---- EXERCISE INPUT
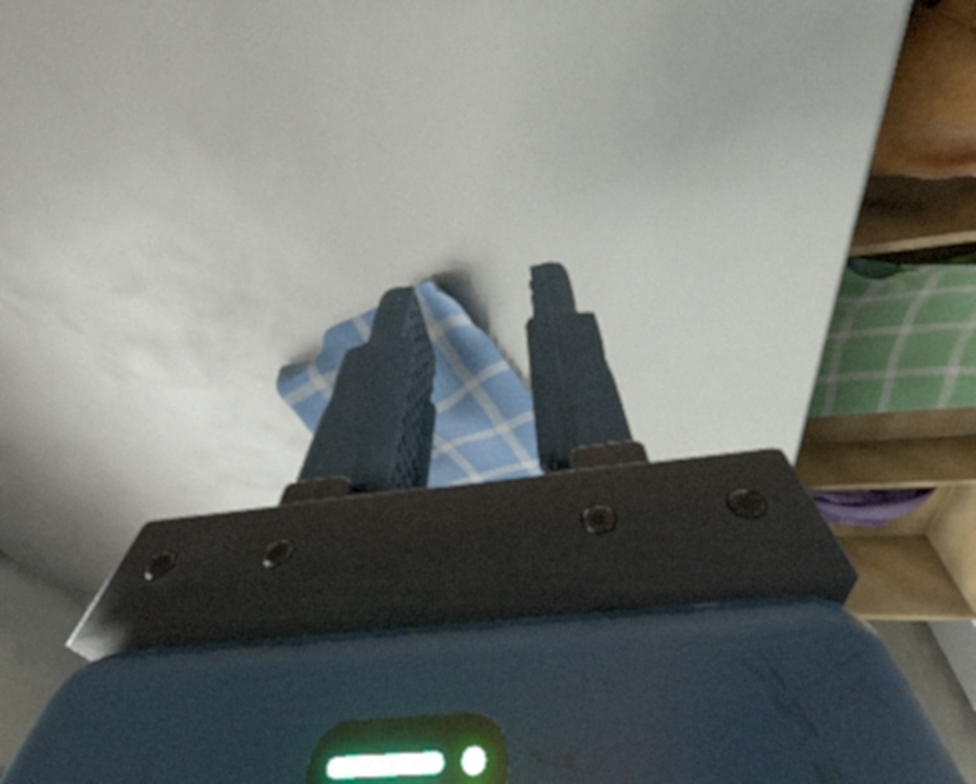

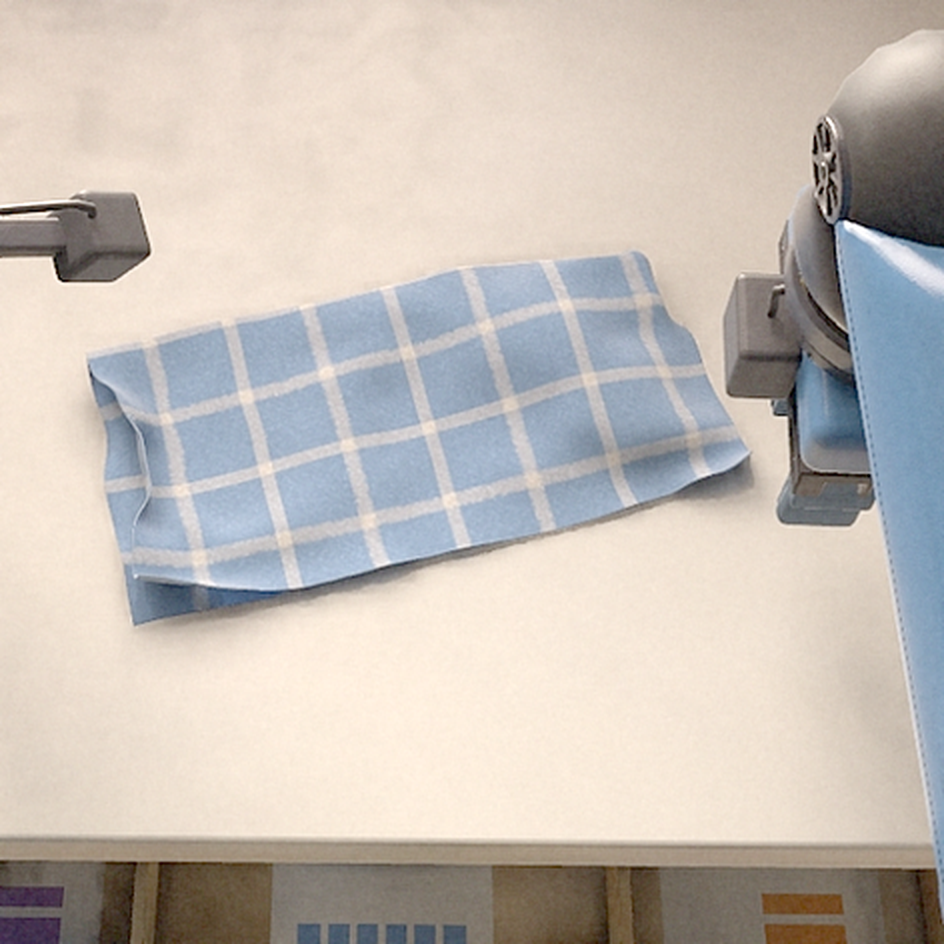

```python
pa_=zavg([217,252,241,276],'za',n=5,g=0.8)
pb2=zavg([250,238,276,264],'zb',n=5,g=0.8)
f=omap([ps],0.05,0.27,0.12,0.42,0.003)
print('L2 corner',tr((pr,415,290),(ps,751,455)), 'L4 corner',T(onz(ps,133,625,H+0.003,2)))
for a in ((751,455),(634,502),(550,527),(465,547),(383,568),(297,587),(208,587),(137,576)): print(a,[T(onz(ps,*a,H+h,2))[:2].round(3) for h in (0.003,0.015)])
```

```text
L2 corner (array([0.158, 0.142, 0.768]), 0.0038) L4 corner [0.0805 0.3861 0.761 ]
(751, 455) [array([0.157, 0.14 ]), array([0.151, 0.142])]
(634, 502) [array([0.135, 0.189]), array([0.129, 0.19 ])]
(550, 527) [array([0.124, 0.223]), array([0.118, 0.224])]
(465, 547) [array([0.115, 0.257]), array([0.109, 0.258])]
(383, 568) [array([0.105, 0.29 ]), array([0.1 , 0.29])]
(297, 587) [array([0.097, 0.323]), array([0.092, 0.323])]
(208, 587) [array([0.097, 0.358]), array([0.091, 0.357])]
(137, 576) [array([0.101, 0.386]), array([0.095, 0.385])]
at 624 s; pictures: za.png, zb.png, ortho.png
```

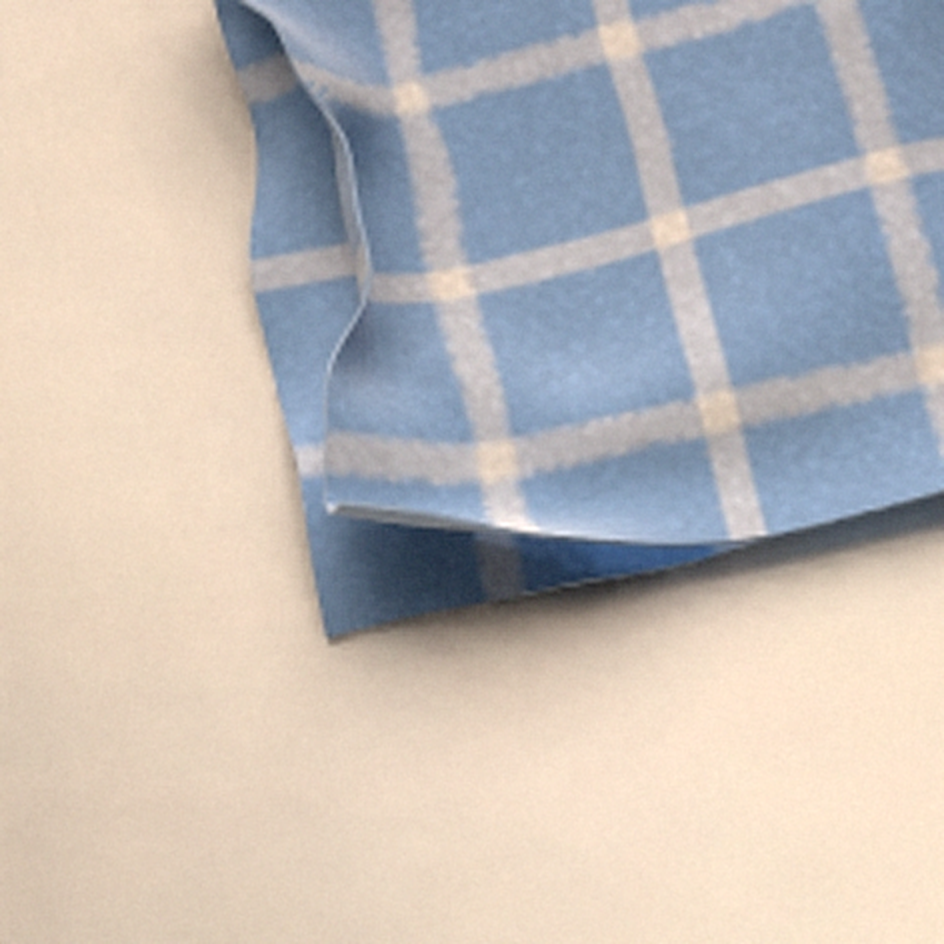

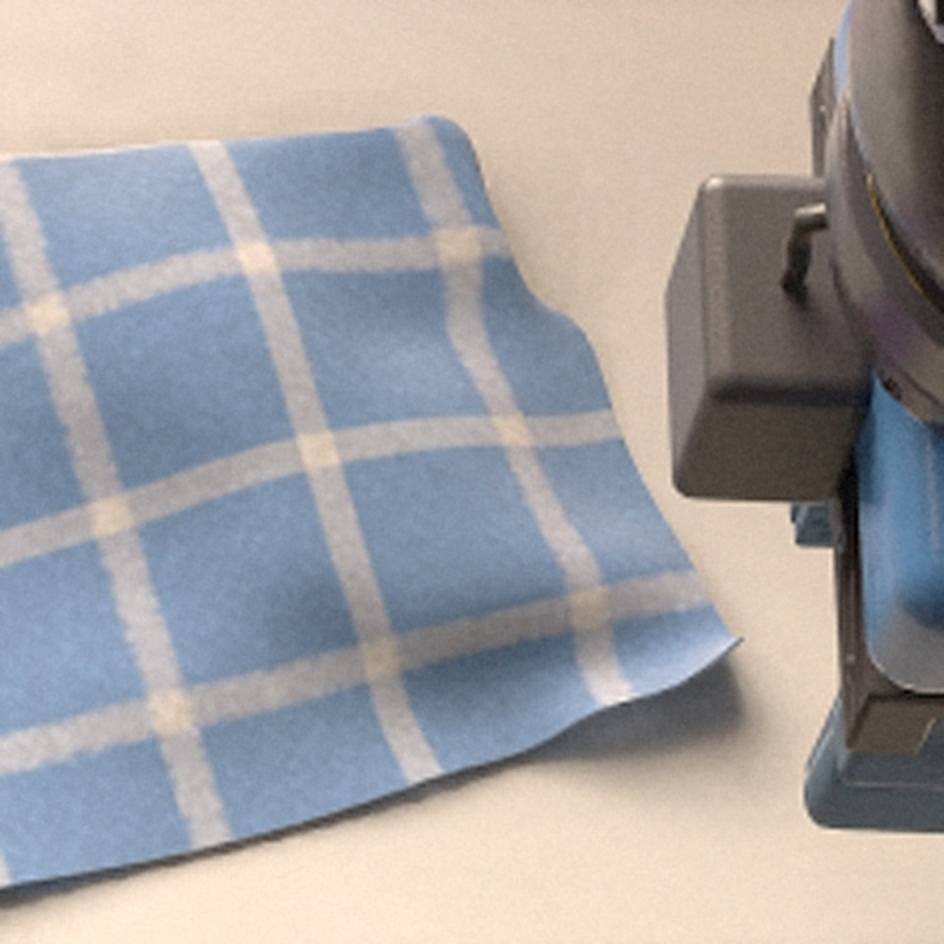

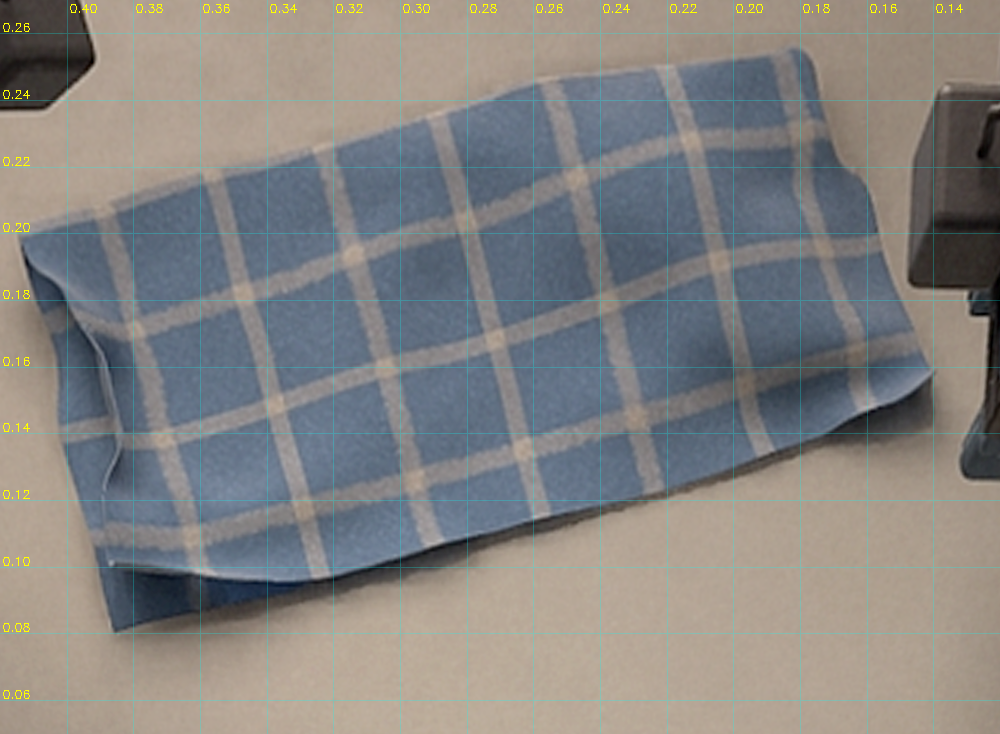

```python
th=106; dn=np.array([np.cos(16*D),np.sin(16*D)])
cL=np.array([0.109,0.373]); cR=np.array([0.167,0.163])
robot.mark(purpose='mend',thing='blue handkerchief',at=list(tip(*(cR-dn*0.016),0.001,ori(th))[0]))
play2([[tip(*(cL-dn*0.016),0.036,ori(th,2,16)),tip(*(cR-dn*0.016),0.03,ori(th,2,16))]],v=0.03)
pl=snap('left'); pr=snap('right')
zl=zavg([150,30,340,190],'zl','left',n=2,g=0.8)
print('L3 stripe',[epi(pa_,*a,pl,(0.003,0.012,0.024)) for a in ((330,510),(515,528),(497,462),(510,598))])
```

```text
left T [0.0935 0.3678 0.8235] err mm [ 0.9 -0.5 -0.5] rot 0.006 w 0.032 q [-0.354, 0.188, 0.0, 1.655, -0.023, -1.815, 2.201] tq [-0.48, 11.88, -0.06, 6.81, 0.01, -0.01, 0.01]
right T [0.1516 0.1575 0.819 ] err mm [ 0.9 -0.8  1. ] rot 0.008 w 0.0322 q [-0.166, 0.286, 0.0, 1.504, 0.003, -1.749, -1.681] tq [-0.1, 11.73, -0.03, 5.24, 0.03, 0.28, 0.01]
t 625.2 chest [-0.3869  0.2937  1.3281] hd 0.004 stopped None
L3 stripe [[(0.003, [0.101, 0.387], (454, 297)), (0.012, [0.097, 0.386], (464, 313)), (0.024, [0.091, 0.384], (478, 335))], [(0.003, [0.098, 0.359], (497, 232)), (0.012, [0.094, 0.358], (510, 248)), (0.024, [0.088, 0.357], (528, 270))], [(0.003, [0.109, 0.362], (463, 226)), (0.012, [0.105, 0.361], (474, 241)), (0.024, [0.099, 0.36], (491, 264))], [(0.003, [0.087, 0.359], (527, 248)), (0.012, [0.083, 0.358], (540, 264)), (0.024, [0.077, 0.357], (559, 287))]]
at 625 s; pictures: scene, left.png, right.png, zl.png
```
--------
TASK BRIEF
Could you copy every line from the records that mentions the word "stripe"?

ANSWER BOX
print('L3 stripe',[epi(pa_,*a,pl,(0.003,0.012,0.024)) for a in ((330,510),(515,528),(497,462),(510,598))])
L3 stripe [[(0.003, [0.101, 0.387], (454, 297)), (0.012, [0.097, 0.386], (464, 313)), (0.024, [0.091, 0.384], (478, 335))], [(0.003, [0.098, 0.359], (497, 232)), (0.012, [0.094, 0.358], (510, 248)), (0.024, [0.088, 0.357], (528, 270))], [(0.003, [0.109, 0.362], (463, 226)), (0.012, [0.105, 0.361], (474, 241)), (0.024, [0.099, 0.36], (491, 264))], [(0.003, [0.087, 0.359], (527, 248)), (0.012, [0.083, 0.358], (540, 264)), (0.024, [0.077, 0.357], (559, 287))]]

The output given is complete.